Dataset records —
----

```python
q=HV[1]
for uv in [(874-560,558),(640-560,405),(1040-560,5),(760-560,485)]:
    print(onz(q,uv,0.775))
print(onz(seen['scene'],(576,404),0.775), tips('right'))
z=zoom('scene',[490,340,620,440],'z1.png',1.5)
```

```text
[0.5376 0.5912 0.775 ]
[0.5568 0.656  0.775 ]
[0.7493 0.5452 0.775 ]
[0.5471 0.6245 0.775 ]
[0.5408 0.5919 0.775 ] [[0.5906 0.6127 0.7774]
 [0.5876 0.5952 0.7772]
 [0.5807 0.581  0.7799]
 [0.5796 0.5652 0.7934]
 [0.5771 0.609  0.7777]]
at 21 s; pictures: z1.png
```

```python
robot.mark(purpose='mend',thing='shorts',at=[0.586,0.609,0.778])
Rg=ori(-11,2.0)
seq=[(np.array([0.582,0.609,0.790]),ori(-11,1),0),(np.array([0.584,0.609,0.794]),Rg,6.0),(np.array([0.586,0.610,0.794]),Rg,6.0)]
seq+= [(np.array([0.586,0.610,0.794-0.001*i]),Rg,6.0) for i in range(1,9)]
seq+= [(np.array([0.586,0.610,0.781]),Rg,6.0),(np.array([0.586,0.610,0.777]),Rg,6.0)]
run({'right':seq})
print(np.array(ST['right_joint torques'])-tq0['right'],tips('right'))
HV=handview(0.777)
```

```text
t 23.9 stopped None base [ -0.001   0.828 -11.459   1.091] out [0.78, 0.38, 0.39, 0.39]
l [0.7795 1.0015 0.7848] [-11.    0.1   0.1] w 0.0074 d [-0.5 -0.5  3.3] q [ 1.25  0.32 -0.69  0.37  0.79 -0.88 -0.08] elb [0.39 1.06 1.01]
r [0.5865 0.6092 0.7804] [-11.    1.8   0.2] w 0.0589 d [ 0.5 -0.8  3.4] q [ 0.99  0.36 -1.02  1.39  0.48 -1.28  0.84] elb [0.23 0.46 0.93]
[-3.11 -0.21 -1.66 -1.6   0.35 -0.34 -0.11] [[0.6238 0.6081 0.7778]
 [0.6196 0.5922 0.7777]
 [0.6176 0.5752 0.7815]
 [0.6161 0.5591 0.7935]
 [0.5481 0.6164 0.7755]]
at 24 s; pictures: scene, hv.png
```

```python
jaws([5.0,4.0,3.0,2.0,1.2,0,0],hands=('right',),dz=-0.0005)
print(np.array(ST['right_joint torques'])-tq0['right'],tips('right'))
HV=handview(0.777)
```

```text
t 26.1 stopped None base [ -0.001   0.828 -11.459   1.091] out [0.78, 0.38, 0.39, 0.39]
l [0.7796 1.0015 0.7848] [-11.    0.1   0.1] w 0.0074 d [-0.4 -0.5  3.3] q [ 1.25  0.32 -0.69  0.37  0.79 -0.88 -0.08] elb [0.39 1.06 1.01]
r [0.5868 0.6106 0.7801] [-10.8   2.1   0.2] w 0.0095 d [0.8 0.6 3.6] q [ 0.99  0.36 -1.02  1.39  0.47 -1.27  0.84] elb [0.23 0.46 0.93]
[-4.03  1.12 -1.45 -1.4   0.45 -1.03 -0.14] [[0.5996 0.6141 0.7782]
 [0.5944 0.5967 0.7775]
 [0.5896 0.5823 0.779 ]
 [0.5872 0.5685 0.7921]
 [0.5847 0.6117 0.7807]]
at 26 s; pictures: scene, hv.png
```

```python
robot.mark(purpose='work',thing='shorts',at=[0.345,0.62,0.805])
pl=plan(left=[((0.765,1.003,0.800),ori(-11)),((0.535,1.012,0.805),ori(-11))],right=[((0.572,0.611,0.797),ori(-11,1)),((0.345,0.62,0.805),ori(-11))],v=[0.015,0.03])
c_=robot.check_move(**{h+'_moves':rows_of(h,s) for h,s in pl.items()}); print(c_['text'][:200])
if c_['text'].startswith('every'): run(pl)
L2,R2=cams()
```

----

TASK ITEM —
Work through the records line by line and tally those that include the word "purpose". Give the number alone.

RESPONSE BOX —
2